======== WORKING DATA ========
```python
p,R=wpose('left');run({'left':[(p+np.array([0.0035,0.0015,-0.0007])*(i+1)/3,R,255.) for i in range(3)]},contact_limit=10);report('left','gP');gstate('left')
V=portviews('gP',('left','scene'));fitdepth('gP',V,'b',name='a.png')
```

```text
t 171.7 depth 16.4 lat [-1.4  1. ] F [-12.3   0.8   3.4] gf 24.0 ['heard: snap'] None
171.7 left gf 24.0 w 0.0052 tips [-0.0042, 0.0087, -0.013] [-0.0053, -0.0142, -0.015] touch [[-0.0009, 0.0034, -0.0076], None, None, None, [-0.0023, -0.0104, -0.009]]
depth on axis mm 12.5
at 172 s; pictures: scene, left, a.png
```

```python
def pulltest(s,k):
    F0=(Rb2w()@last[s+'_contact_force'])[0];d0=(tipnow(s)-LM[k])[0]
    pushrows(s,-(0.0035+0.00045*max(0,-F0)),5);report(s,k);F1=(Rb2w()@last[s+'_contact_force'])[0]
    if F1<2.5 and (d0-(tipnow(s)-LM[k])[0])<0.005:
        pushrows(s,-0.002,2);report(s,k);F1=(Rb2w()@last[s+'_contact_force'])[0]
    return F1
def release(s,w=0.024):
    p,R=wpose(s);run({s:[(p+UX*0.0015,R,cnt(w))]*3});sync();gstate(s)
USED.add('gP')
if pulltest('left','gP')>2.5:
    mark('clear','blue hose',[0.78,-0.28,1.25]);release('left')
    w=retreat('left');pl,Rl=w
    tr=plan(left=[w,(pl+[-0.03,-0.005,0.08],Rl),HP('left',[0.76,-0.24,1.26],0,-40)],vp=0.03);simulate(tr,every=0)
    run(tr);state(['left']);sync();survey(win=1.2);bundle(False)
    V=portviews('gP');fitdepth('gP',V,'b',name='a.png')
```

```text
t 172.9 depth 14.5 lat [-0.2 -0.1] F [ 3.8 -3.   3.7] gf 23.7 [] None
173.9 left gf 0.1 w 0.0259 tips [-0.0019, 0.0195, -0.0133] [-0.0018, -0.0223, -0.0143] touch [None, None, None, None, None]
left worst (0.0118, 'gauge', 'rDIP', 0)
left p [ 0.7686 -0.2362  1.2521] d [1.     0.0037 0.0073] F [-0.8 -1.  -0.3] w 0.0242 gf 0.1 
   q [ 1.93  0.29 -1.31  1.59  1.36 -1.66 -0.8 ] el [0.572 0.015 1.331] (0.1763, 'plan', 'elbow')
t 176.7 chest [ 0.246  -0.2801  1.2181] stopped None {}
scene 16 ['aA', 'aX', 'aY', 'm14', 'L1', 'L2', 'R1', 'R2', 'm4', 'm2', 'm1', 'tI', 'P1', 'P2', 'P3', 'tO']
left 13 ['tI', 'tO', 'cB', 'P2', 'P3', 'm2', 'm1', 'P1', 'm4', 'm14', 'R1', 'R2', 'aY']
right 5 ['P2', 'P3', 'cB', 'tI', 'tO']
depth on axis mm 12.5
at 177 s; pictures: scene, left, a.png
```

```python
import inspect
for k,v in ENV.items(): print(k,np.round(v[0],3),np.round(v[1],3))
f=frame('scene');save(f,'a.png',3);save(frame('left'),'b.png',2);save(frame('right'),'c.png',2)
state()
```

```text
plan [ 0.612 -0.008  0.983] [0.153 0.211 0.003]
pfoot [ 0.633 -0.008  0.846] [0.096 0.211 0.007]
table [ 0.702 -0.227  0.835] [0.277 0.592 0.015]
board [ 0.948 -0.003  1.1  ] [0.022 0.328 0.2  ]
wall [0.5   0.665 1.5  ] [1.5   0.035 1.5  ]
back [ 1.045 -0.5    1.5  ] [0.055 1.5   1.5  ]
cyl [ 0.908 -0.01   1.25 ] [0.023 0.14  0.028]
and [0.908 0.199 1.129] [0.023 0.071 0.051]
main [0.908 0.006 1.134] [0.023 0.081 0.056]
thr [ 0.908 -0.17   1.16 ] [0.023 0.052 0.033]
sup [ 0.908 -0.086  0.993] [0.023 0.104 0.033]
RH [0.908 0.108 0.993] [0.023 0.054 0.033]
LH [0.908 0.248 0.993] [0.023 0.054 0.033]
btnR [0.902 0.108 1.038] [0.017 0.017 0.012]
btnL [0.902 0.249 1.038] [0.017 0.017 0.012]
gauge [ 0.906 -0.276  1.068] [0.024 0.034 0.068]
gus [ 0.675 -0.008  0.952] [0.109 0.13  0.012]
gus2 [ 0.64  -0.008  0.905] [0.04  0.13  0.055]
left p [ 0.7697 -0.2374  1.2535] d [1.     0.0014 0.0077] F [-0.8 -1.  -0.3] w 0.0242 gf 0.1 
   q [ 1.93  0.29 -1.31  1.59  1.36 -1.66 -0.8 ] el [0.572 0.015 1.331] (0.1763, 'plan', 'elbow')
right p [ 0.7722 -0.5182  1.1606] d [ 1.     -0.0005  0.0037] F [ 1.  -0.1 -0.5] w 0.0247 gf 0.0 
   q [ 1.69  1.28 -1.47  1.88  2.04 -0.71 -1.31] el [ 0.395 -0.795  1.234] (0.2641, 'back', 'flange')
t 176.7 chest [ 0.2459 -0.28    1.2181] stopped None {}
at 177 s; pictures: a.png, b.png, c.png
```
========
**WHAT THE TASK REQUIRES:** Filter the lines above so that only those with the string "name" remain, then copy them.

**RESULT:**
V=portviews('gP',('left','scene'));fitdepth('gP',V,'b',name='a.png')
    V=portviews('gP');fitdepth('gP',V,'b',name='a.png')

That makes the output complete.